PRIMARY KEY (cheese_ID, user_ID, checkin_time),
-- FOREIGN KEYs to your other tables
FOREIGN KEY (cheese_ID) REFERENCES cheeses (ID),
FOREIGN KEY (user_ID) REFERENCES users (ID),
) ENGINE=InnoDB; -- InnoDB is necessary for the FK's to be honored and useful
To log a checkin for Bob & Cheddar, insert with:
INSERT INTO cheeses_users (cheese_ID, user_ID) VALUES (2, 678);
To query them, you join through this table. For example, to see the number of each cheese type for each user, you might use:
SELECT
u.Name AS username,
c.Name AS cheesename,
COUNT(*) AS num_checkins
FROM
users u
JOIN cheeses_users cu ON u.ID = cu.user_ID
JOIN cheeses c ON cu.cheese_ID = c.ID
GROUP BY
u.Name,
c.Name
To get the 5 most recent checkins for a given user, something like:
SELECT
c.Name AS cheesename,
cu.checkin_time
FROM
cheeses_users cu
JOIN cheeses c ON cu.cheese_ID = c.ID
WHERE
-- Limit to Anne's checkins...
cu.user_ID = 345
ORDER BY checkin_time DESC
LIMIT 5
Let's define more clearly, so you can tell me if I'm wrong:
Cheese instances exist and aren't divisible ("Cheddar/UK/Traditional/Yellow" is a valid checkinable cheese, but "Cheddar" isn't, nor is "Yellow" or "Cheddar/France/...)
Users check into a single cheese instance at a given time
Users can re-check into the same cheese instance at a later date.
If this is the case, then to store fully normalized data, and to be able to retrieve that data's history, you need a third relational table linking the two existing tables.
+-----+------------+---------------------+
| uid | cheese_id | timestamp |
+----+-------------+---------------------+
| 345 | 1 | 2014-05-04 19:04:38 |
| 345 | 2 | 2014-05-08 19:04:38 |
| 678 | 1 | 2014-05-09 19:04:38 |
+-----+------------+---------------------+
etc. You can add extra columns to correspond to the cheese data, but strictly speaking you don't need to.
By putting all this in a third table, you potentially improve both performance and flexibility. You can always reconstruct the additions to the users table you mooted, using aggregate queries.
If you really decide you don't need the timestamps, then you'd replace them with basically the equivalent of a COUNT(*) field:
+-----+------------+--------------+
| uid | cheese_id | num_checkins |
+----+-------------+--------------+
| 345 | 1 | 15 |
| 345 | 2 | 3 |
| 678 | 1 | 8 |
+-----+------------+--------------+
That would dramatically reduce the size of your joining table, although obviously there's less of a "paper trail", should you need to reconstruct your data (and possibly say to a user "oh, yeah, we forgot to record your checkin on such-a-date.")

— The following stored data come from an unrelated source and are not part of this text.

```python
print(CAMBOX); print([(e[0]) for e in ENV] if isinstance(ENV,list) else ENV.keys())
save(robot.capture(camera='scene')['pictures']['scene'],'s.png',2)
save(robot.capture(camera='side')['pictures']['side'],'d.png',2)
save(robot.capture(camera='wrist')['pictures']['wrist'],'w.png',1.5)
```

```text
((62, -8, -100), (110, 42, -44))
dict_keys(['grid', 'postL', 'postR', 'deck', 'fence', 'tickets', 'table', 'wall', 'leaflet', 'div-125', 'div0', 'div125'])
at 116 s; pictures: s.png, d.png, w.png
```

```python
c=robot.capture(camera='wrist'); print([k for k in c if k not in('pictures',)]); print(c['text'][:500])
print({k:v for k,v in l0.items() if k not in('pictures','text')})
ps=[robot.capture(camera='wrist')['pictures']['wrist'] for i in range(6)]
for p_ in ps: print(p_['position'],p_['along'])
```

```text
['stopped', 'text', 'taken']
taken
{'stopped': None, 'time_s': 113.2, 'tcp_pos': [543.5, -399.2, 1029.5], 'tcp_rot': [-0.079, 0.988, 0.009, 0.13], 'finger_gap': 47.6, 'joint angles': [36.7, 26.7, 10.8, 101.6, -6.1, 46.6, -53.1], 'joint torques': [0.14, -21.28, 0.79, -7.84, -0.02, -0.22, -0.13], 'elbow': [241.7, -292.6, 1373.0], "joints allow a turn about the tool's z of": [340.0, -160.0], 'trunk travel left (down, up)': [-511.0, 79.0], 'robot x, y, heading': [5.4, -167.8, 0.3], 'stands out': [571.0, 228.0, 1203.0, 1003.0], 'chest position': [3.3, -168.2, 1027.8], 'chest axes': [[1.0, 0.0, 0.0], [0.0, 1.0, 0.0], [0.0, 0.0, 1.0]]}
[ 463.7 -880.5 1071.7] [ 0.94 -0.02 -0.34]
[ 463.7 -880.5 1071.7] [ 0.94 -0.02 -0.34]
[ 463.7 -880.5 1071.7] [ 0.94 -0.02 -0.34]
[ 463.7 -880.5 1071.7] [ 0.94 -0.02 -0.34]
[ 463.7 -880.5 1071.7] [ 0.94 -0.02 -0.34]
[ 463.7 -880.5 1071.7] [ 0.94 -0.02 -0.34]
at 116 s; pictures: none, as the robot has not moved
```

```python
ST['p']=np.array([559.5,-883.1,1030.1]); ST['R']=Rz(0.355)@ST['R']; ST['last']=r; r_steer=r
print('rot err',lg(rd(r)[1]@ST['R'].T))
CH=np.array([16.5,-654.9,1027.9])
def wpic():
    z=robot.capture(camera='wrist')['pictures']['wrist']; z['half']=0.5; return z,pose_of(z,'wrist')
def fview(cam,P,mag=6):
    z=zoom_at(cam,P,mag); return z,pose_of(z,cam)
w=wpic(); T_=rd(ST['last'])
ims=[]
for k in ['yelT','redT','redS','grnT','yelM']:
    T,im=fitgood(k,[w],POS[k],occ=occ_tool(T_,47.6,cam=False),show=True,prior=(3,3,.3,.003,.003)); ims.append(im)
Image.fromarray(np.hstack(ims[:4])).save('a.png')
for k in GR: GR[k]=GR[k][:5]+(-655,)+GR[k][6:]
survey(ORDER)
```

The entities 'User' and 'Cheese' have a many-to-many relationship. A user can have multiple cheeses he checked into, and a cheese can have multiple people that checked into it.
The only right way to design this in a relational database is to store it into a separate table. There are many reasons why storing it into the user table for instance, is a very bad idea. Read up on normalizing databases for more info on this.
Your table should look something like this:
CheckIns(CheeseId, UserId, (etc...))
Other useful columns might include date or rating, or whatever you want to store about a particular relationship between a user and a cheese.